The Princess and the Frog
$5 Weekend Matinee Admission or Free with Cambridge Public Library Card
With Anika Noni Rose, Bruno Campos, Keith David.
US, 2009, 35mm, color, 97 min.
Print source: Swank
Ironically it was John Lasseter, the founder of Pixar—acquired by Disney in 2006—who finally reinstated Disney’s ousted hand-drawn animation department. After a five-year hiatus, Ron Clements and John Musker—the animation duo of The Little Mermaid (1989)—were able to release their traditionally animated, musical version of a Brothers Grimm story about the potential dangers of kissing a frog, with some important changes.
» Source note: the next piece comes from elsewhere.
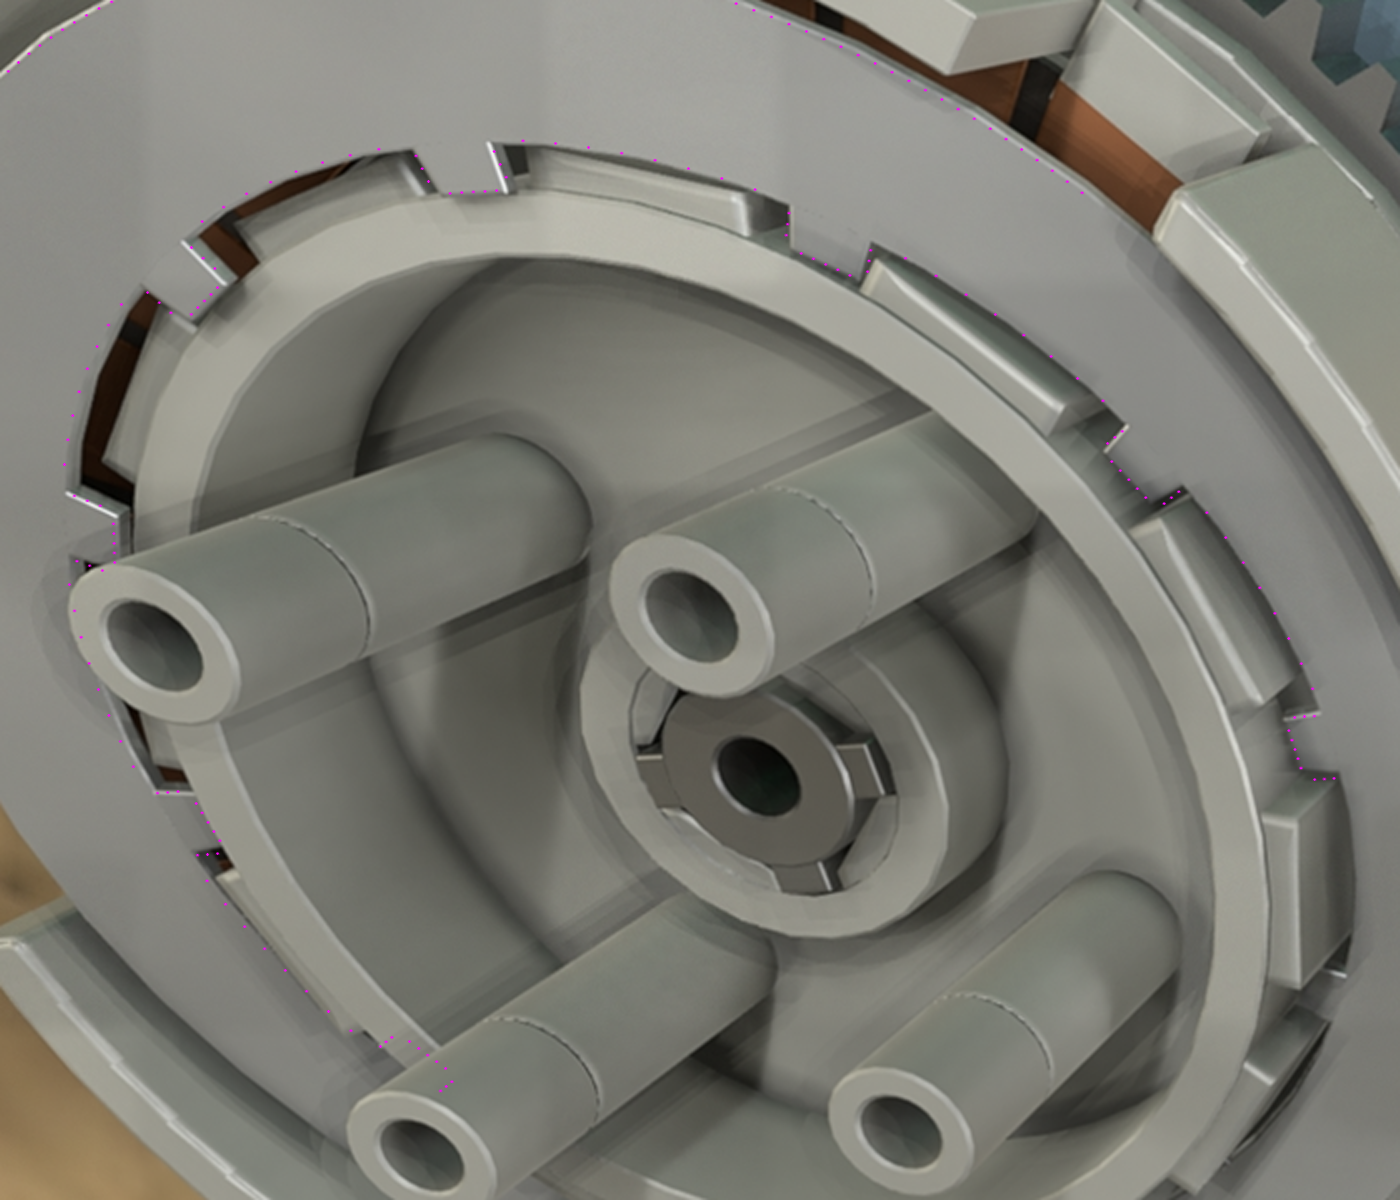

As the New York Times bluntly proclaimed, “For the first time in Walt Disney animation history, the fairest of them all is black.” Seventy-two years after Snow White and the Seven Dwarfs, Disney tried to make up for its stereotyping sins of the past by presenting Tiana in 1920s New Orleans as a feisty, headstrong waitress who is sidetracked from her dream of opening her own restaurant by Prince Naveen, a smooth-talking frog. Upon the inevitable kiss, she too transforms. Accompanied by Randy Newman’s Dixieland jazz soundtrack, they make their way through the mystical, adventurous bayous of Louisiana to find the magical antidote and become human again.
Age recommendation: 8+. Content Advisory: scary images.